I am trying to come up with a sensible methodology before I go and spend all kinds of time and money (weakness of mine, I know) but that means I need to have some metrics that make sense, and one of the metrics I need is how to measure results when posting to article directories.

The best metric, of course, is money ... but when you start out the money is going to be very small, so I need some other metrics to evaluate what I do and to be able to correct mistakes and/or improve the results.

Looking at the Article Syndication area, assume that the following pre-conditions will hold:

1) Reasonably good article (i.e., well-written, correct syntax etc.)
2) Topic relevant to the intended niche
3) 1,200 to 1,500 words
4) Posted to top 1-3 Article Directories (EZA plus maybe 1-2 more niche-oriented directories)
5) All original content, no spinned garbage

Given these:

A) What would you consider to be a good response?
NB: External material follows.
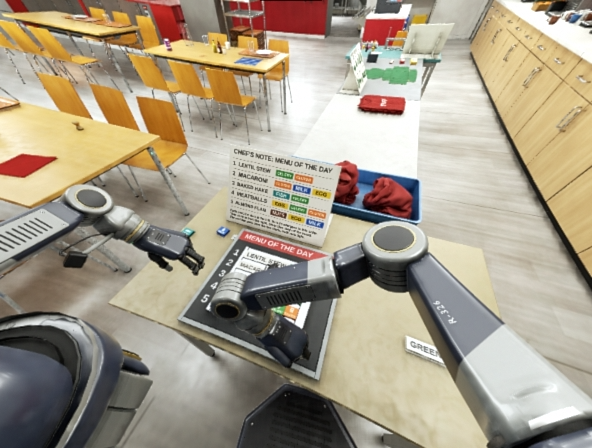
B) How would you measure the quality of the response?

C) What kind of metrics (other than money!) do you use when you evaluate your results?

Thanks!
#article #good #result #syndication
  • Profile picture of the author Alexa Smith
    Banned
    Originally Posted by mekdroid View Post

    1) Reasonably good article (i.e., well-written, correct syntax etc.)
    "Reasonably" isn't nearly good enough for profitable syndication.

    The content has to "wow" people and make them feel that it's content they must share with their own readers/visitors/subscribers. Otherwise the best places won't publish it.
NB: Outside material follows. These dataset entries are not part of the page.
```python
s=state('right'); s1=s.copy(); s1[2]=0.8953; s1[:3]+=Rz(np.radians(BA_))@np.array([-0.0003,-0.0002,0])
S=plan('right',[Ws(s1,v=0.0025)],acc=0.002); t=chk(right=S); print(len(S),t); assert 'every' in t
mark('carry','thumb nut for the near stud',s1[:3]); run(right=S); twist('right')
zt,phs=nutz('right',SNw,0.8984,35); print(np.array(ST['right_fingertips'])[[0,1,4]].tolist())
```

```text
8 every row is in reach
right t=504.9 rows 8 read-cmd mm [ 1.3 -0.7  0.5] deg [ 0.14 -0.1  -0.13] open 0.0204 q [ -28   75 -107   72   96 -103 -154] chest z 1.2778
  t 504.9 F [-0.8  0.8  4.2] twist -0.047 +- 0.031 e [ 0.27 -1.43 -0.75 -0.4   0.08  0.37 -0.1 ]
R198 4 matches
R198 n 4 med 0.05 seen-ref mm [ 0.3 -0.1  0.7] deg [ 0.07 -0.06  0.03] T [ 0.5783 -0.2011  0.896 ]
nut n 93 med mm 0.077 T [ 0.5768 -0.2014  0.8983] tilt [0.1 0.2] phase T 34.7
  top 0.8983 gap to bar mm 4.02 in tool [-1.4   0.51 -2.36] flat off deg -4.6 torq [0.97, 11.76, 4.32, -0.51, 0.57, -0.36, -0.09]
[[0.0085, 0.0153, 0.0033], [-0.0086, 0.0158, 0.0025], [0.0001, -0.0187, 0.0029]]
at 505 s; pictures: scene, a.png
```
    It needs to be a "compelling" article, not a "reasonable" one. (It doesn't much matter why it's compelling, as long as it is compelling).

    http://www.warriorforum.com/main-int...ml#post3188316

    Originally Posted by mekdroid View Post

    Given these:

    A) What would you consider to be a good response?
    Who's "responding"? :confused:

    What you describe isn't really article syndication. It's article publication followed by an attempt at passive syndication only. Submission to EZA (+ another, if you find a suitable one) can be helpful, but it's slow, unreliable and very variable. There might not be any "response" at all. Occasionally you'll get lucky and something will be syndicated somewhere good and you might get 1,000+ opt-ins from it. It's incredibly swingy and unreliable.

    "Article syndication" really refers to all the things you do with the article after publishing it on your own site and before you dump a copy in EZA (which I agree is worthwhile): http://www.warriorforum.com/main-int...ml#post5035794

    Originally Posted by mekdroid View Post

    B) How would you measure the quality of the response?
    Over a long period. You can measure income (best, but difficult) or numbers of visitors/opt-ins from syndicated copies. The longer you do it for, the more significant "averages" become, and the easier it becomes to measure, given large enough sample-sizes. In each niche in which I'm involved, I have a reasonably accurate perception of value based on overall visitor-numbers from specific articles - which is the easiest thing to monitor. But it took me a long time to get to that point, and it's not very important anyway, to be honest. All that really matters, in the long run, is to maintain stunning quality of the output (articles and autoresponder series), and continue adding people to your syndication-partner lists regularly. Get those right, and all the other aspects of article marketing take care of themselves, near enough.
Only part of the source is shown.